REYKJAVIK, Dec 29 2010 (IPS) - For decades, fisheries around the world have relied on practices that take for granted certain assumptions about the industry, such as protecting younger fish while exploiting older fish and using trophic levels to monitor the health of fisheries. Recently, however, some scientists have begun to question these unanimously accepted practices. Experts are beginning to think that the science behind the global fishing industry may be completely wrong.

One example of this re-evaluation can be seen in relation to conventionally accepted practices whereby young fish are protected and older fish are exploited. Younger fish are generally smaller and weigh less than their older counterparts, so policies rely on assessing fish population by biomass.

For instance, in Iceland, certain areas will be closed to fishing when there is a large proportion of small fish in the area. Spawning and nursery areas will likewise be protected.

Defying convention, Prof. George Sugihara and his team at the Scripps Institution of Oceanography have begun to criticise the current scenario whereby small fish are protected and large fish are caught. They say that this system can alter the age pyramid within a given fishery, such as pollock, by removing the few, older fish that make up the top of the pyramid while leaving a broad base of faster-growing, small young fish.

Why does this pose a problem? “It’s not the young ones that should be thrown back, but the larger, older fish that should be spared,” said Sugihara. “Not only do the older fish provide stability and capacitance to the population, they provide more and better quality offspring.”

The danger, according to Sugihara, is that current policies that manage according to current biomass targets while ignoring fish size pose risks that can destabilise the entire population. This instability can, in principle, affect the whole ecosystem, magnifying risk for all ecologically related fisheries.


This danger is especially prevalent when trying to rebuild fish stocks, Sugihara said. “Regulations based solely on biomass harvest targets are incomplete. They must also account for age-size structure in the populations.

“Current policies and industry pressures that encourage lifting bans on fishing when biomass is rehabilitated – but where maximum age and size are not – contain risk,” Sugihara warned.

In addition to the practice of exploiting fish based on biomass calculations, other conventionally accepted practices in the fishing industry are beginning to be re-evaluated by experts. One such practice has to do with using trends in trophic levels of fish to measure the health of world fisheries.

In 1998, using global catch data, stock assessments, scientific trawl surveys, small-scale fishery data, and modelling results, scientists developed a comprehensive test that used trends in the trophic levels of fish over four decades to measure the health of world fisheries. As the first of its kind, this system for analysing the health of fisheries was considered groundbreaking.

The trophic level of an organism shows where it fits in a food web, with microscopic algae at a trophic level of one and large predators such as sharks, halibut, and tuna at a trophic level of about four.

Twelve years later, confidence in this method of assessment is waning.
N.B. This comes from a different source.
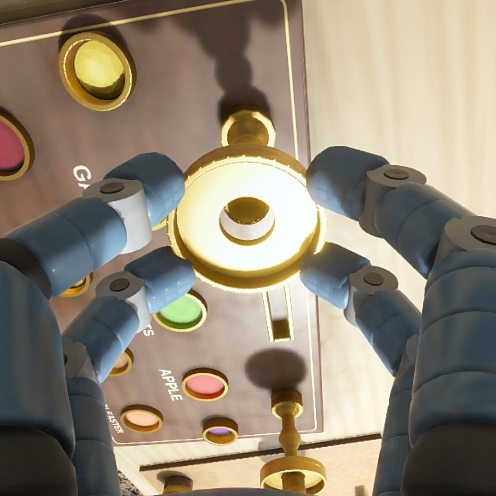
A new study, carried out by Trevor Branch from the University of Washington, together with scientists in the U.S., UK, Canada, and Australia, reveals weaknesses in assessing ecosystem health from changes in the trophic levels of what is being caught.
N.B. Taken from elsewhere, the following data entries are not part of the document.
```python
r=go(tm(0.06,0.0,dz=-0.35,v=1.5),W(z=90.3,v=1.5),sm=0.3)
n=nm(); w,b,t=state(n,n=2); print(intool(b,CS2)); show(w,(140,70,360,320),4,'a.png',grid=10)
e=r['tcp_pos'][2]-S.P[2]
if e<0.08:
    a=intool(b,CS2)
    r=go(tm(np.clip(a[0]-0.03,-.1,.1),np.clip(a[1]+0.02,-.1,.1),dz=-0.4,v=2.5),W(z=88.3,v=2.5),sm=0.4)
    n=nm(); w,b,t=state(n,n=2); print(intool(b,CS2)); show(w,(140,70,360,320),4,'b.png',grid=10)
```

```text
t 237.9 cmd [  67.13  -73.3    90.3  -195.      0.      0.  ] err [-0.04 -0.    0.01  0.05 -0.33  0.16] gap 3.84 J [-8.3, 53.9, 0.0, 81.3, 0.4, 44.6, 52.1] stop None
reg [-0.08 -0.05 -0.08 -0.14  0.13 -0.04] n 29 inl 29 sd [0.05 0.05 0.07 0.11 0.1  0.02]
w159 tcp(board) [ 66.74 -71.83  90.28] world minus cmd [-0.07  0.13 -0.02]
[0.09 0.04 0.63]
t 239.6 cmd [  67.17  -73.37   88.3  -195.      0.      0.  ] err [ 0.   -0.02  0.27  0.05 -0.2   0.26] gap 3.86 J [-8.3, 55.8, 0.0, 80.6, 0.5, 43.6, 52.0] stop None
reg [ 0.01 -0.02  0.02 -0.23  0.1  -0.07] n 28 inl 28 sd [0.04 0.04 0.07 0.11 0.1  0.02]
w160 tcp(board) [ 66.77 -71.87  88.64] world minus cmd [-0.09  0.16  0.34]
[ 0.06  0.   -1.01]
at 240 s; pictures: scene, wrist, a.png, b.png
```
Branch and his team based their findings on a large number of trawl surveys that consider the numbers and types of fish that actually live in these ecosystems, as well as catch data, to dispute the conventional wisdom.

Branch explained that there are two major weaknesses in the accepted metric: “One, in just under half of all ecosystems, this catch metric goes up when the ecosystem gets worse, or goes down when the ecosystem gets better. Two, this metric can remain constant, even when increasing numbers of species are collapsing in the ecosystem,” he said.

The significance of these findings is crucial, Branch said, because “the measure is the most widely adopted indicator by which the overall health of marine ecosystems is determined.”

For example, the UN’s Convention on Biodiversity uses the average trophic level of fish caught as the main measure of global marine diversity.

“The 1998 paper was tremendously influential in gathering together global data on catches and trophic levels, and it warned about fishing impacts on ecosystems,” Branch said.

“Our new data from trawl surveys and fisheries assessments now tell us that catches weren’t enough. In the future, we will need to target limited resources in the best way, focusing on species that are especially vulnerable to fishing and developing indicators that reflect fish abundance, biodiversity and marine ecosystem health. Only through such efforts can we reliably assess human impacts on marine ecosystems.”